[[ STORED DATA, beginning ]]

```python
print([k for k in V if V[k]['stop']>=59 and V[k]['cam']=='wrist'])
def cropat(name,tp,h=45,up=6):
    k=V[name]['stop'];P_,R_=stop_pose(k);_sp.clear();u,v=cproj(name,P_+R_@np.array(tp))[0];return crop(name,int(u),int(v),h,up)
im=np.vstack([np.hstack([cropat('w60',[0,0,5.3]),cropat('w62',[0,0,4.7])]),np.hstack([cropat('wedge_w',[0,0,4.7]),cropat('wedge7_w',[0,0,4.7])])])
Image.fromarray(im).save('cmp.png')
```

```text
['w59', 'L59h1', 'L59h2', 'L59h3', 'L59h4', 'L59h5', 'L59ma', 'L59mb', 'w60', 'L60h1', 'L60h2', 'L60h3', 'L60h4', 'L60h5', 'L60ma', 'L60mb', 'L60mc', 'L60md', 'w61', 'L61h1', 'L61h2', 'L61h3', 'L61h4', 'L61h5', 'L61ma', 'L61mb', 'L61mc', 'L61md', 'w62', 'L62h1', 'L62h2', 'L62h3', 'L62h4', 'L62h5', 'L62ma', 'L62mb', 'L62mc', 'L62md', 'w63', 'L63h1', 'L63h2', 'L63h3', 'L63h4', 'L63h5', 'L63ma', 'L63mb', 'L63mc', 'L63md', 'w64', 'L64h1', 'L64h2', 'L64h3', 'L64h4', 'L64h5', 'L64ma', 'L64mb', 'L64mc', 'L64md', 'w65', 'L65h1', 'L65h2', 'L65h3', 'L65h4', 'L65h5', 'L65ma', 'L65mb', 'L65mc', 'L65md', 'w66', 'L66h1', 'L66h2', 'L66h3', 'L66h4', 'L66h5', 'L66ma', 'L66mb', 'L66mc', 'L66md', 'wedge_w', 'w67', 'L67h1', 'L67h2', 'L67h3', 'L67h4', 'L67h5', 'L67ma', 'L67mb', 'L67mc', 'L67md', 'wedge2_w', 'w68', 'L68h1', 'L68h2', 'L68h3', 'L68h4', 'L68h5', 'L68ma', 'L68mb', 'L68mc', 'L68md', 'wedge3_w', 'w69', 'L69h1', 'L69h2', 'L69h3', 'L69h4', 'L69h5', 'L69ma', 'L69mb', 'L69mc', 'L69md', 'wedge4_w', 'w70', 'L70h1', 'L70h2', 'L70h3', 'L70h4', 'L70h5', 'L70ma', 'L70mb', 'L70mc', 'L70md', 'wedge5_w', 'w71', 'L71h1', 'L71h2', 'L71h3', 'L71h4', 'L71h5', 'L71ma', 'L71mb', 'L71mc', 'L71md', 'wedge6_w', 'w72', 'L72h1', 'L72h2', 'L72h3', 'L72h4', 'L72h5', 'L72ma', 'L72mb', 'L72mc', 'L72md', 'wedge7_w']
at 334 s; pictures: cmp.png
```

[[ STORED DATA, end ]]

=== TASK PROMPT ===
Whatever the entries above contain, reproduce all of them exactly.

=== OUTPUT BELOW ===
```python
print([k for k in V if V[k]['stop']>=59 and V[k]['cam']=='wrist'])
def cropat(name,tp,h=45,up=6):
    k=V[name]['stop'];P_,R_=stop_pose(k);_sp.clear();u,v=cproj(name,P_+R_@np.array(tp))[0];return crop(name,int(u),int(v),h,up)
im=np.vstack([np.hstack([cropat('w60',[0,0,5.3]),cropat('w62',[0,0,4.7])]),np.hstack([cropat('wedge_w',[0,0,4.7]),cropat('wedge7_w',[0,0,4.7])])])
Image.fromarray(im).save('cmp.png')
```

```text
['w59', 'L59h1', 'L59h2', 'L59h3', 'L59h4', 'L59h5', 'L59ma', 'L59mb', 'w60', 'L60h1', 'L60h2', 'L60h3', 'L60h4', 'L60h5', 'L60ma', 'L60mb', 'L60mc', 'L60md', 'w61', 'L61h1', 'L61h2', 'L61h3', 'L61h4', 'L61h5', 'L61ma', 'L61mb', 'L61mc', 'L61md', 'w62', 'L62h1', 'L62h2', 'L62h3', 'L62h4', 'L62h5', 'L62ma', 'L62mb', 'L62mc', 'L62md', 'w63', 'L63h1', 'L63h2', 'L63h3', 'L63h4', 'L63h5', 'L63ma', 'L63mb', 'L63mc', 'L63md', 'w64', 'L64h1', 'L64h2', 'L64h3', 'L64h4', 'L64h5', 'L64ma', 'L64mb', 'L64mc', 'L64md', 'w65', 'L65h1', 'L65h2', 'L65h3', 'L65h4', 'L65h5', 'L65ma', 'L65mb', 'L65mc', 'L65md', 'w66', 'L66h1', 'L66h2', 'L66h3', 'L66h4', 'L66h5', 'L66ma', 'L66mb', 'L66mc', 'L66md', 'wedge_w', 'w67', 'L67h1', 'L67h2', 'L67h3', 'L67h4', 'L67h5', 'L67ma', 'L67mb', 'L67mc', 'L67md', 'wedge2_w', 'w68', 'L68h1', 'L68h2', 'L68h3', 'L68h4', 'L68h5', 'L68ma', 'L68mb', 'L68mc', 'L68md', 'wedge3_w', 'w69', 'L69h1', 'L69h2', 'L69h3', 'L69h4', 'L69h5', 'L69ma', 'L69mb', 'L69mc', 'L69md', 'wedge4_w', 'w70', 'L70h1', 'L70h2', 'L70h3', 'L70h4', 'L70h5', 'L70ma', 'L70mb', 'L70mc', 'L70md', 'wedge5_w', 'w71', 'L71h1', 'L71h2', 'L71h3', 'L71h4', 'L71h5', 'L71ma', 'L71mb', 'L71mc', 'L71md', 'wedge6_w', 'w72', 'L72h1', 'L72h2', 'L72h3', 'L72h4', 'L72h5', 'L72ma', 'L72mb', 'L72mc', 'L72md', 'wedge7_w']
at 334 s; pictures: cmp.png
```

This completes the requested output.